Don't let any of these idiots who are full of themselves (former lawyer or not) make you feel bad for making the only decision I think you could make. To turn a blind eye to the blatant stealing of your work is to suggest that this other so-called designer did nothing wrong. The comment that really boggled my mind was the creep who asked how your sales have been since bringing all this to light. What? It's okay for Paperchase and Amazon to profit from your work, but you can't?

God bless you for keeping a sense of humor and maintaining your grace. ♥

Matthew

Dr Funfrock,

It's not about originality (who could ever judge that?) it's about work. Eloise worked to draw that girl and, by taking an exact copy, Kitty took that work and passed it off as her own. It's about as clear-cut as it can be.

Without that basic protection, anybody who wanted to market goods could pay for a studio full of cheap labour to trace existing designs. The people who came up with those designs would receive no payment and the company that did pay them would have their products undercut. It would very quickly become unsustainable to have a career as a designer or illustrator.

As a writer, you a free to be inspired by other writers, but you can't just lift whole passages from their works and pass them off as your own. Even if you're quoting them for the purposes of criticism or comparison you'd still have to attribute the quote to them and, usually, keep it short and (in fiction at least) get permission.

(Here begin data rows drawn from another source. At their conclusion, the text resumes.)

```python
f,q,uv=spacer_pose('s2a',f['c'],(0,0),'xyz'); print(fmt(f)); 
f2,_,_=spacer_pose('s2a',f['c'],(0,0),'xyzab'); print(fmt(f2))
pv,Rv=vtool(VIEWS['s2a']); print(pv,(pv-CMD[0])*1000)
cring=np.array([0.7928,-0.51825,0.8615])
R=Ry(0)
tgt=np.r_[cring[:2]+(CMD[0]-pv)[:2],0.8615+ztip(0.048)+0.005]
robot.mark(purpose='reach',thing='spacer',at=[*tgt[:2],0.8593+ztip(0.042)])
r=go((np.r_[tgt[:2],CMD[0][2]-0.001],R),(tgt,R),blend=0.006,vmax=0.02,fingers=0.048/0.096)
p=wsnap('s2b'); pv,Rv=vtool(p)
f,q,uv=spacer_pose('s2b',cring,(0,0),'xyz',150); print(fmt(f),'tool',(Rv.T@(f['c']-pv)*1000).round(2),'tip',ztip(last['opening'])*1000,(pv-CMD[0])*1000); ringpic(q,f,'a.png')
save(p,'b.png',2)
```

Likewise, you cannot claim ownership of someone else's character.

Now, I think that copyright lasts too long in perpetuity (it should carry on for twenty years after someone's death, at most), but it's an essential protection for all living creative professionals.

Matthew

And another thing (or two)...

Regarding the comic book characters and The Watchmen. Of the one's you mentioned, only The Punisher is not owned by DC Comics. So, if they are sufficiently similar, DC wouldn't be concerned any more than if Alan Moore had proposed using the original characters. Regarding the Punisher, I'd say that the Comedian is sufficiently different and that they idea is quite generic anyway. It still, morally, comes down to the difference between being influenced by and blatantly copying (without permission).

Regarding the RIAA. In absolute terms, they are correct: obtain music without paying for it is theft. The only moral justification for doing it is that you download stuff to sample that you would never have paid for if it wasn't available for free. Even then, if you're serious about supporting people who make music you should look into ad-supported streaming sites like Spotify.

In this instance, though, it's more like someone taking an illegal download and making money by selling it. Or using an uncleared sample as a prominent part of some music. To make money in this way is freeloading off others' work - and it can't be justified.

If you look at this site you see that Eloise has licensed her work for non-commercial use (under Creative Commons) - I applaud that position. Even commercial organisations tend to take a similar view of non-commercial fan creations. The line is when you want to make money out of someone else's work - at that point, you have to get permission.

Hidden Eloise

Hello lovely people!

I've been reading all your comments since i woke up. Thank you for your kind and supportive words, they really put some energy back into a very tired me. :)

And thank you to all who give opinions different to mine too. It is very important for me to see things from all perspectives.

Have a lovely Valentines and Sunday and i'll be around getting some rest myself.